C’est donc cette histoire qui donna de l’espoir à la militante qu’en effet les femmes pouvaient changer et influencer leurs sociétés.
Ce n’est pas que le sexe qui peut provoquer le changement, cette histoire a tous les ingrédients pour le succès d’une action des femmes. Le premier ingrédient, c’est la liberté qu’ont les femmes de se regrouper et d’avoir un espace propre à elles. Elles peuvent se rassembler donc il y a une réunion communautaire (jusque-là rien de particulier parce que beaucoup de villages en ont), il y a également le sande : le sanctuaire pour femmes. Il y a ensuite le fait que c’est une petite communauté donc tout le monde se connait et les liens sont plus ou moins facilement noués et consolidés, ce qui a permis aux femmes de soutenir ensemble cette décision de tenir tête aux hommes. L’union fait la force dit-on. L’élément qui selon moi a le plus joué en faveur de ces démarches c’est l’importance de la femme. Ces femmes ont une place bien définit, elles s’occupent des enfants, de leurs maris, se donnent corps et âmes à ces rôles prédéfinis par leur société (certainement basés sur le genre). C’est peut-être pour cela que ça a été encore plus facile pour elles d’affirmer leur position. Pensez-y, Ces hommes ne s’intéressent pas à la cuisine et ne s’occupent pas des taches ménagères ni des enfants parce que c’est justement le rôle de la femme. Ainsi donc une absence des femmes est plus ressentie. Si en revanche dans cette société les hommes et les femmes avaient les mêmes devoirs c’aurait été dur pour ces femmes de marquer de leurs absences. Loin de vouloir signifier que les femmes doivent se laisser marcher dessus, j’essaie simplement de renforcer l’importance d’avoir des rôles bien définis dans un foyer. Il n’y a pas de taches plus simples ou moins valorisantes et c’est peut-être sur ça qu’il faut vraiment jouer. Les femmes dans ces communautés n’auraient pas rempli leurs devoirs de mères et d’épouses que cette action n’aurait pas eu une grande portée et leur tentative n’aurait pas le même ressenti.

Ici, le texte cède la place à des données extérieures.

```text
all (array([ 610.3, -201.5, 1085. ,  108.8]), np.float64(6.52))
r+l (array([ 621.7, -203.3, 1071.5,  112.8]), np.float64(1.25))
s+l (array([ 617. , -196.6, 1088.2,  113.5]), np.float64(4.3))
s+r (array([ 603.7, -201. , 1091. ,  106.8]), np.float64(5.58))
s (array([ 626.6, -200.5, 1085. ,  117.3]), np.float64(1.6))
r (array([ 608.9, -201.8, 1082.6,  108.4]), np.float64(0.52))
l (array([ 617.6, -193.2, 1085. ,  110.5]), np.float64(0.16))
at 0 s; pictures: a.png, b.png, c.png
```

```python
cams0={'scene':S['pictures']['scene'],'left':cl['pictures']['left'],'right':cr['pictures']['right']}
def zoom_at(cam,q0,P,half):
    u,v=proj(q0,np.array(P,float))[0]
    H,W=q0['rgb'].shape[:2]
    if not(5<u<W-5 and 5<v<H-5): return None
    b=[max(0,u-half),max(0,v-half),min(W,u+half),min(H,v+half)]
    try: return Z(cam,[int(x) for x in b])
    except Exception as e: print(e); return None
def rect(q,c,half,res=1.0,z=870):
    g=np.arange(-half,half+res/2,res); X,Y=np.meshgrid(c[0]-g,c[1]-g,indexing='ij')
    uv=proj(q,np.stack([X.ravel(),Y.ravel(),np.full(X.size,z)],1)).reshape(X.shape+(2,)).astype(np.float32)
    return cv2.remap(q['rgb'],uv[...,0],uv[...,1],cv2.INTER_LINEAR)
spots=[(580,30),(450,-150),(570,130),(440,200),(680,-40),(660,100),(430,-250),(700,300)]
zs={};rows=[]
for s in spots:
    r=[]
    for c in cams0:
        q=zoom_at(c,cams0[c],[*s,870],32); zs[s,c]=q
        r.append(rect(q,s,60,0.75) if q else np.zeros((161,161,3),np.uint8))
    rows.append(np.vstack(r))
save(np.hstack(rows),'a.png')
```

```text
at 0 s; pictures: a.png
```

Pour l’instant cette stratégie féminine partie d’une pièce de théâtre grecque a apporté la paix en Sierra Leone et en Philippines. Le cas de la sierra Leone a même inspiré un film Chi-Raq. Ce qu’il faut en retenir ? C’est que pour une action efficace des femmes, il faut d’abord être bien une femme pour user de cet atout avec d’autres femmes qui ont la même vision.